Furthermore, these extracts also had multiple actions such as remarkable NO production in endothelial cells related to vasorelaxation and secretory phospholipase A2 activity (Fig. 4). The productions of nitric oxide in the treated groups were also inhibited according to vasorelaxation of blood vessel in the alcohol extract of BTQ, BIC, BIL and BIQ (Fig. 3). There was also no cytotoxicity observed for the bumblebee extracts in XTT assay (data not shown).

Fig. 4.

Secretory phospholipase A2 activity of various bee alcohol extract. * Sample Conc.: 200mg/ml.

Fig. 3.

Effects of the various bumble bee extract on nitric oxide production activity in CPAE cells.

DISCUSSION

In order to identify the best bumblebee extracts for the control of inflammation reaction, we made alcohol extracts of the larva, pupa, queen and cocoon of B. ignitus and B. terrestris, and B. h. sapporoensis, and tested their medicinal activities. The anti-inflammatory activity of Hymenoptera, bumblebee alcohol extract was examined by using adjuvant- induced edema and arthritis in rats. In the previous report, B. ignitus alcohol extracts did not show acute toxicity at 0.04, 0.2, 1 or 5 g/kg (Ahn . Each alcohol extract from B. ignites queens, B. terrestris queens and B. ignites cocoons, decreased the hind paw edema after 1 day of ip administeration. Also, the extracts contributed to vasorelaxation on NO production increases in CPAE cells. These results suggest that bumbleebee alcohol extract has potential as a crude ant-inflammatory drug and vasorelaxation agent.
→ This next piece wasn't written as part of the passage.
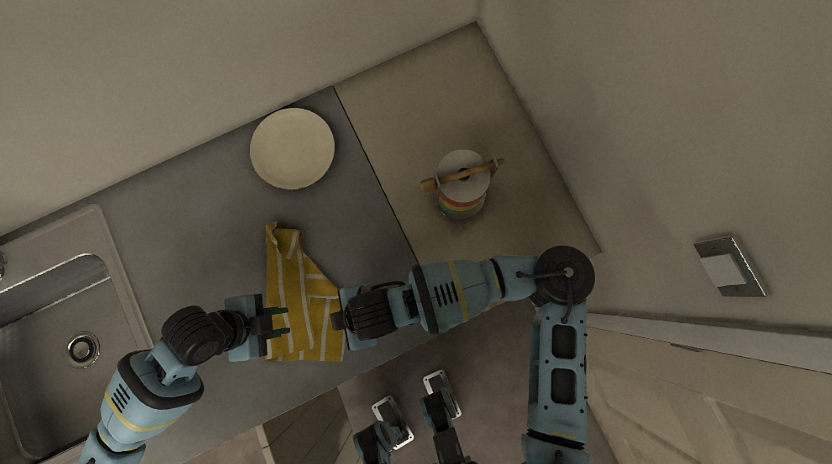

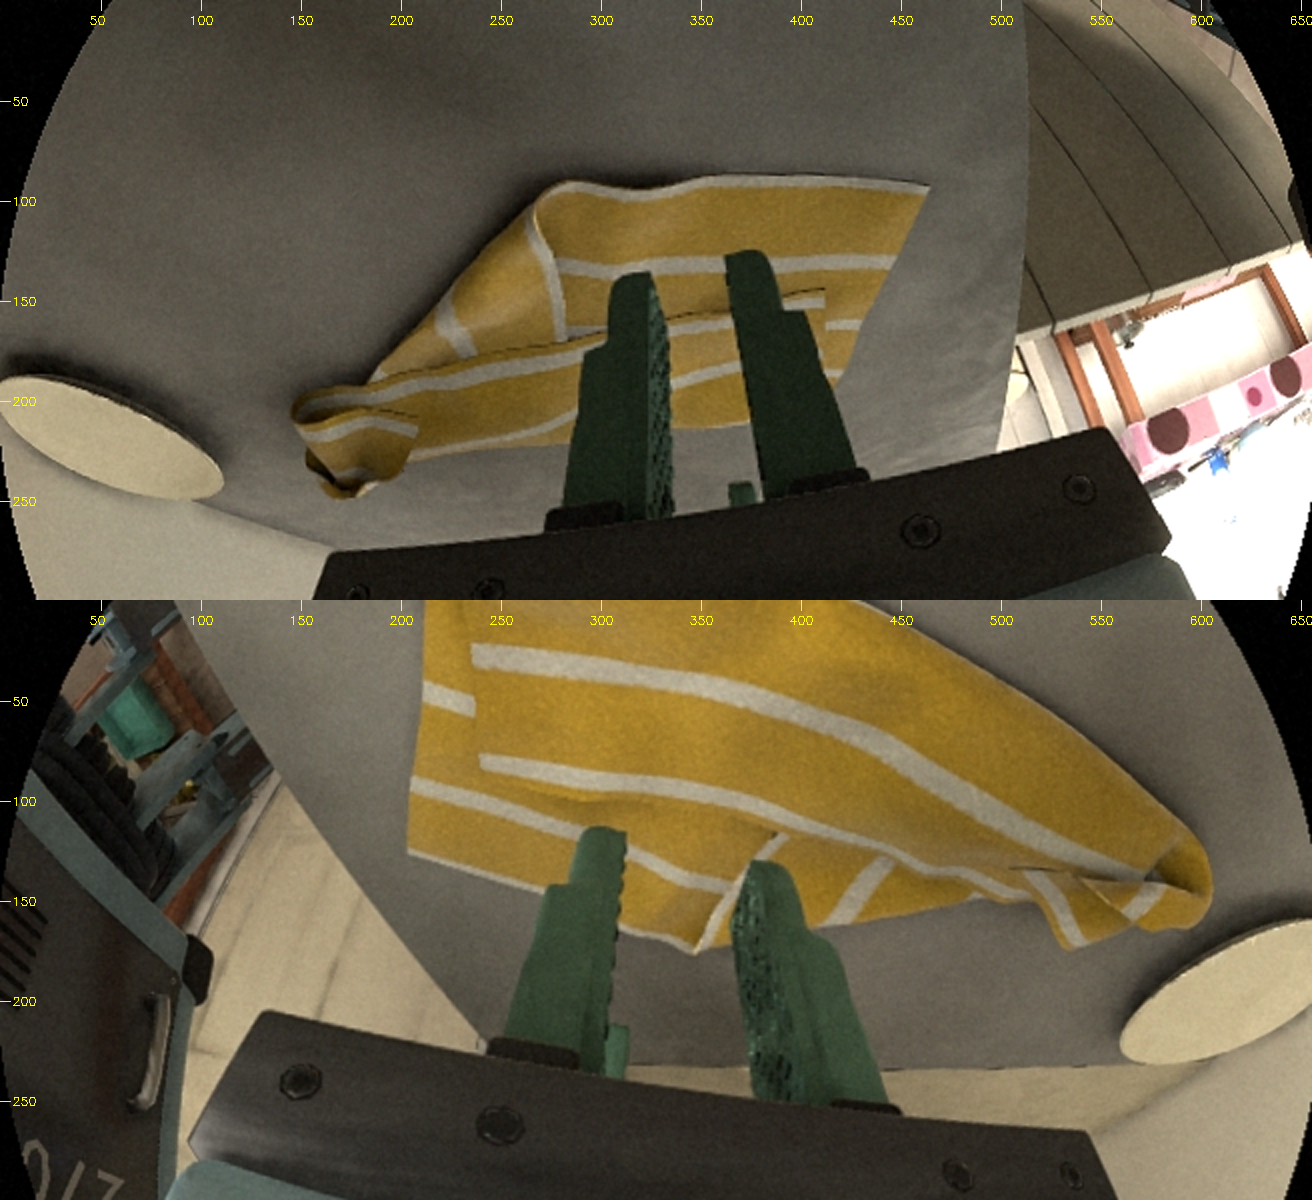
As commercial bee venom, the secretary phospholipase A2 levels of queen of B. ignitus extract was higher than those of other bumblebee extracts, and had antiinflammatory activity and articular cartilage destruction repair, this is deemed to be the most effective agent for this purpose.

Table 1.

Yield and chemical composition of various bumblebee extracts used in this study

Sample		BIC	BHSPL	BTQ	BIQ
Yield (%)		3.8	17.6	2.4	7.5
Fat (%)		14.19	4.05	4.80	14.19
Preotein (%)		12.61	10.78	17.23	35.13
Ash (%)		2.37	2.45	5.63	7.05
Ca (%)		0.02	0.03	0.03	0.05
P (%)		0.42	0.42	1.37	1.65
K (%)		0.65	0.65	1.60	2.15
Na (%)		0.1	0.1	0.16	0.24
Mg (%)		0.05	0.05	0.03	0.04
Fe (ppm)		31.40	31.40	88.88	171.17
Mn (ppm)		2.19	2.19	2.98	8.87
Zn (ppm)		33.20	33.20	51.34	53.31
Cu (ppm)		9.35	9.35	12.30	28.07
Amino acid composition (%)	Cys	0.094	0.063	0.094	0.120
	Met	0.032	0.098	0.232	0.427
	Asp	0.273	0.339	0329	1.523
	Thr	0.123	0.207	0.230	0.868
	Ser	0.155	0.226	0.247	0.761
	Glu	0.478	0.960	1.469	3.479
	Gly	0.261	0.378	0.451	1.335
	Ala	0.195	0.387	0.704	1.456
	Val	0.189	0.360	0.316	1.045
	Ile	0.114	0.221	0.250	0.935
	Leu	0.198	0.383	0.414	1.690
	Tyr	0.055	0.211	0.064	0.359
	Phe	0.069	0.177	0.137	0.616
	Lys	0.103	0.213	0.380	1.505
	His	0.052	0.143	0.161	0.317
	Arg	0.058	0.141	0.408	0.726
	Pro	0.629	0.900	0.562	1.422

BIC: clony shell of B. ignitus extract, BHSPL: clony of B. h. sapporoensis extract, BIQ: Queen of B. ignitus extract, BTQ: Queen of B. terrestris extract.